Where is she sleeping?

Also, aside, it's best, IMO&IME to keep rooms dark, and not change nappies unless needed to at night time. It will encourage a good day/night distinction which, IME, helps a great deal with sleeping issues, I have just had m third Dc, and so far have never had a problem with them going to bed, getting themselves to sleep and starting to sleep through a bit longer once their tummy can cope with it.

trishpops · 10/06/2008 11:46

at night after bath, i bf her in our bed, dimly lit room, then pop her in moses basket next to bed. i have tried bf lying down but find it very difficult to get a comfy latch, i have huge boobs which sems to make it harder. incidentally thw water is room temp, i fill a small bowl with warnm just before bath time, then use it over night. every one keeps telling me to sleep in the day but it's not easy to do that for me. i spent 4 hours in bed yest early eve while dad took over but i just lay awake for 3 of those. i feellikeshit. going to log off now as i can't handle mumsnet this morning.

OP posts:
VictorianSqualor · 10/06/2008 11:54

Could you call a BFC to help you get a better latch laying down?
It would help you a lot if you could co-sleep.

HaventSleptForAYear · 10/06/2008 12:30

tiktok (and OP!) what I meant by "less comfortable" was that both my DS would sleep for hours if wrapped up v. warm or asleep on me.

When they had been asleep for a while I would always put them down or if they were in their moses basket just lift the blanket off a bit. Then they usually woke up naturally about 20 minutes later.

trishpops I hope you're ok, I felt exactly like you with DS1, it took me ages to get back off to sleep or sleep during the day and I was shattered.

I used to spend ages analysing every little thing I'd done to try and make a difference to the nights.

With DS2 I had learnt how to cat-nap and relax but he had bad reflux and only slept through at 16mths (now!) yet I was less tired and stressed about it.

The only way for me to get any sleep in the early days was to get someone to take the baby out for a bit - otherwise I just lay awake waiting for him to wake and I found the unpredictability v. hard.

Hope you're ok?

sagitta · 10/06/2008 12:57

Trishpops - I am in a very similar boat (4 week old, feeding every 1.5 to 2 hours at night.) Like you I wanted to try to get her to eat more at night less often, but that meant I had to wake her up properly and then it took ages to get her back to sleep.
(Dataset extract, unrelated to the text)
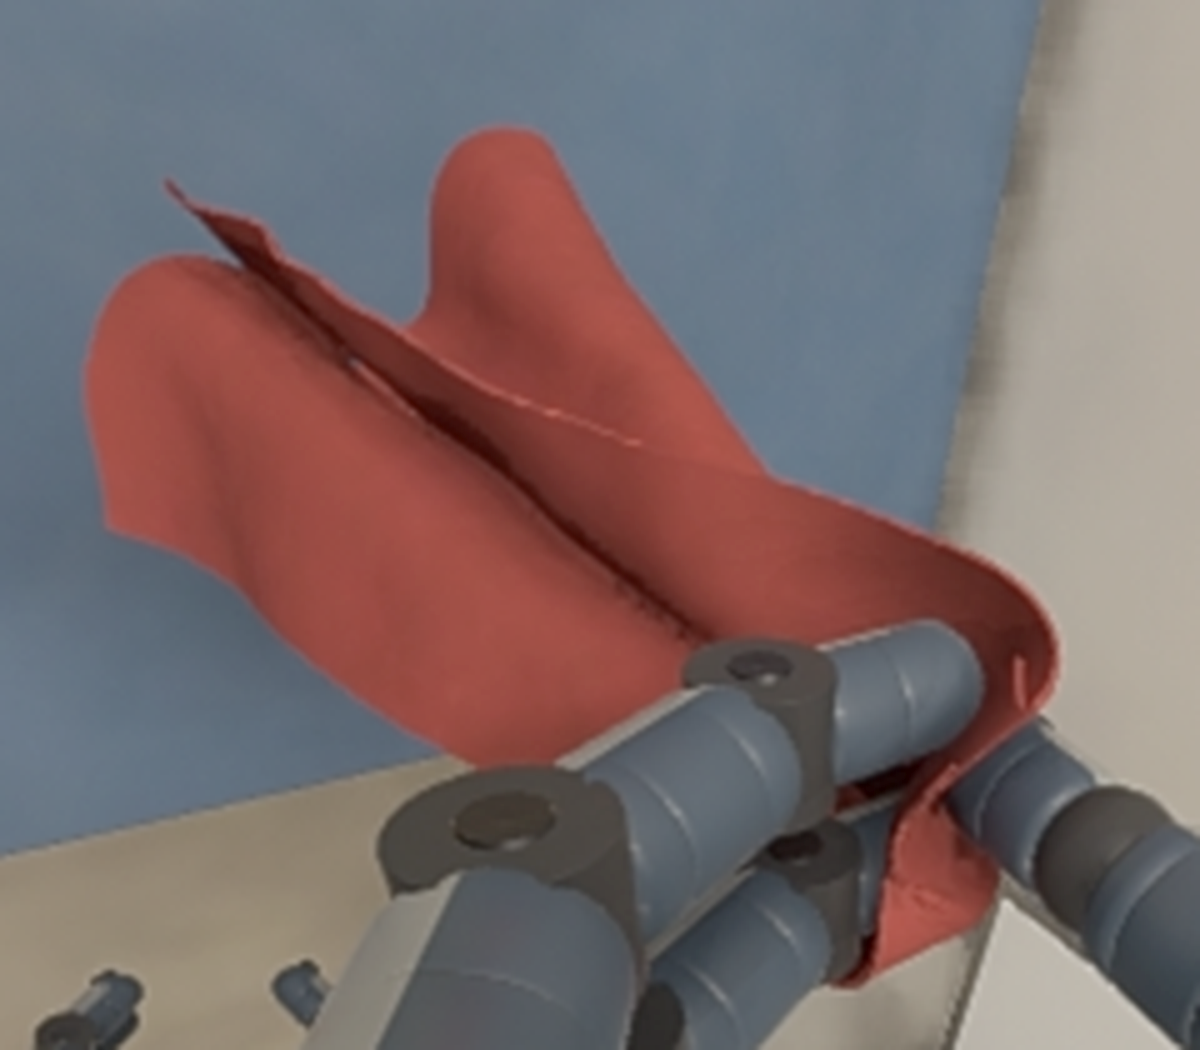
I seem to get more sleep by letting her feed dozily for 10-15 mins, she goes straight back to sleep, and then doing it again in a couple of hours time. Much better than waking her fully and then spending an hour getting her back to sleep. Good luck! (I'll be thinking of you at 12.00. 200am, 4am, 6...!)
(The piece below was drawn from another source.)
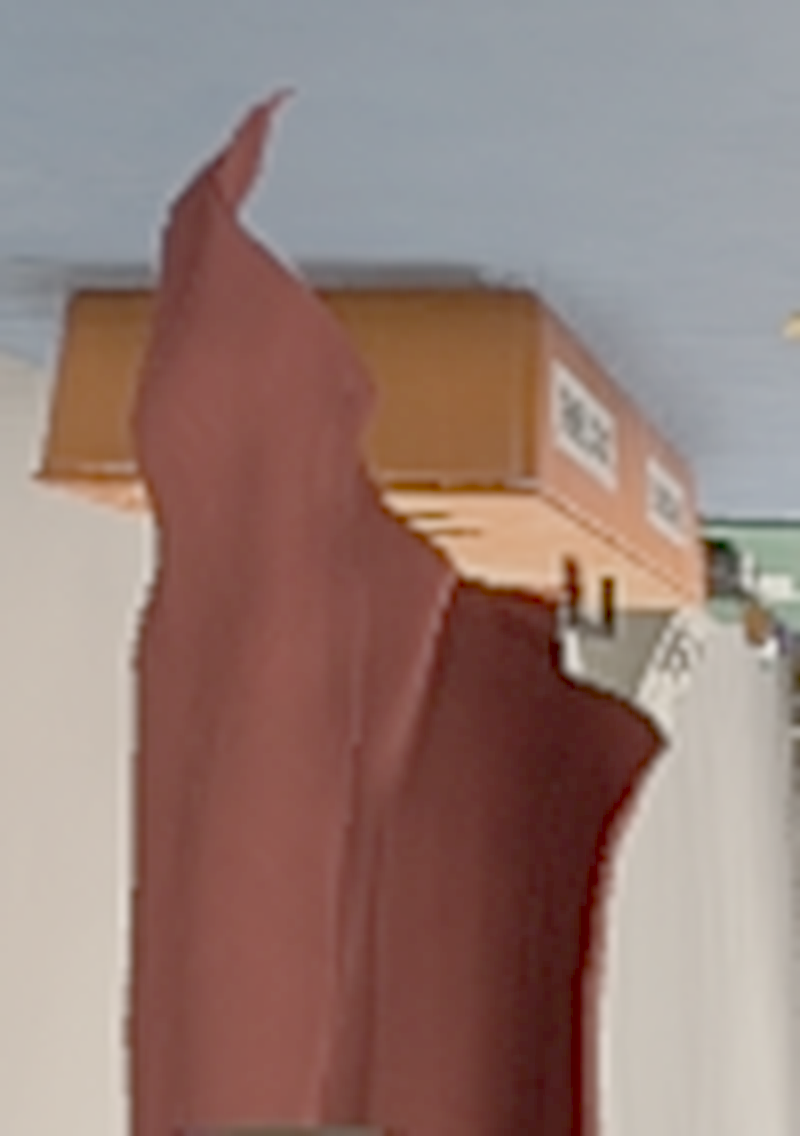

ConnorTraceptive · 10/06/2008 13:49

Oh Trishpops, you are doing all the right things please don't feel that you aren't.
I didn't have time to do a lengthy post earlier but my DS2 was just the same at 4 weeks and it is truelly knackering.
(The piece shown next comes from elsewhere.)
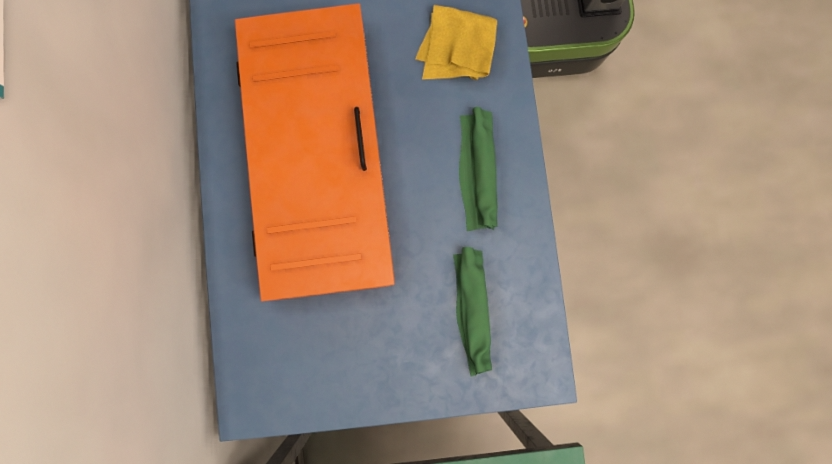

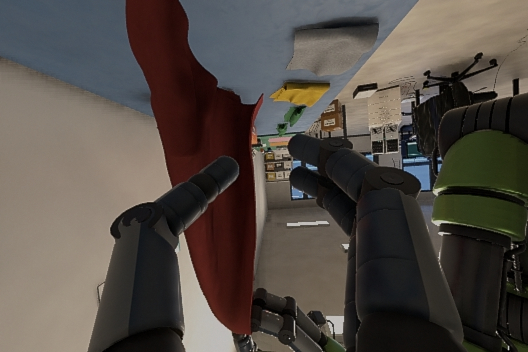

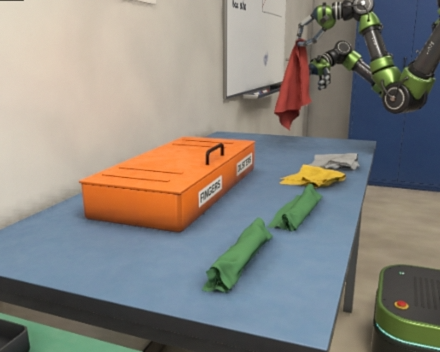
I found it hard to adjust because DS1 slept through at 6 weeks and although I was doing everything the same with ds2 he had different ideas!! He feeds on one side for a few mins and then even world war 3 wouldn't wake him.

I used to change his nappy in the night in hopes of waking him but it never did. Took me a while to accept that no matter what we do ultimately newborns call the shots!

Anyway things that have made it easier for me have been feeding lying down and yes I agree it's hard at first to find the right position (I lie ds in the crook of my arm and have a pillow under my elbow to get him at the right level), I stopped doing nappy changes unless he'd pooed and I semi co sleep. So if he's unsettled he stays in with me or if I drift off whilst feeding.

DS2 is 13 weeks now and still wakes a couple of times for food. Can I just say that too that it can all change very quickly. I think it was about 5 weeks and he suddenly went three/four hours between. So on the bright side this time next week your little one may be doing a longer stretch.

Resting in the day is important, even if you can't sleep just lying down with your eyes closed will help your body reenergise.